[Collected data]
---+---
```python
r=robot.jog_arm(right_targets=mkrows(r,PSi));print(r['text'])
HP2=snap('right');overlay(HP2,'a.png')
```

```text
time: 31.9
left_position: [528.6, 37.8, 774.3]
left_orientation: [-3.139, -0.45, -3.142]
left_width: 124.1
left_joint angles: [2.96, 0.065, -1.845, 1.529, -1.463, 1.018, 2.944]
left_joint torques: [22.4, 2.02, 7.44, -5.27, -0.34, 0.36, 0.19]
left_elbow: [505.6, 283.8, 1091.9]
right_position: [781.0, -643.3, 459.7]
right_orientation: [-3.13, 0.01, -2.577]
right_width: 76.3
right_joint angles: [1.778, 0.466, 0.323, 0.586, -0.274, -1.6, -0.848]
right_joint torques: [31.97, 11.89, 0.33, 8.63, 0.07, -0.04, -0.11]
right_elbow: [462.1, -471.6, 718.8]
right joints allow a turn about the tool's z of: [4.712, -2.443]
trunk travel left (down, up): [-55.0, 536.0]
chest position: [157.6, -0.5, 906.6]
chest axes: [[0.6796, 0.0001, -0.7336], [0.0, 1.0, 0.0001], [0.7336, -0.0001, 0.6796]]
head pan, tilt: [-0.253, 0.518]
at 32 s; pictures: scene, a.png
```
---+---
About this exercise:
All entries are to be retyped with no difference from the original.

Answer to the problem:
```python
r=robot.jog_arm(right_targets=mkrows(r,PSi));print(r['text'])
HP2=snap('right');overlay(HP2,'a.png')
```

```text
time: 31.9
left_position: [528.6, 37.8, 774.3]
left_orientation: [-3.139, -0.45, -3.142]
left_width: 124.1
left_joint angles: [2.96, 0.065, -1.845, 1.529, -1.463, 1.018, 2.944]
left_joint torques: [22.4, 2.02, 7.44, -5.27, -0.34, 0.36, 0.19]
left_elbow: [505.6, 283.8, 1091.9]
right_position: [781.0, -643.3, 459.7]
right_orientation: [-3.13, 0.01, -2.577]
right_width: 76.3
right_joint angles: [1.778, 0.466, 0.323, 0.586, -0.274, -1.6, -0.848]
right_joint torques: [31.97, 11.89, 0.33, 8.63, 0.07, -0.04, -0.11]
right_elbow: [462.1, -471.6, 718.8]
right joints allow a turn about the tool's z of: [4.712, -2.443]
trunk travel left (down, up): [-55.0, 536.0]
chest position: [157.6, -0.5, 906.6]
chest axes: [[0.6796, 0.0001, -0.7336], [0.0, 1.0, 0.0001], [0.7336, -0.0001, 0.6796]]
head pan, tilt: [-0.253, 0.518]
at 32 s; pictures: scene, a.png
```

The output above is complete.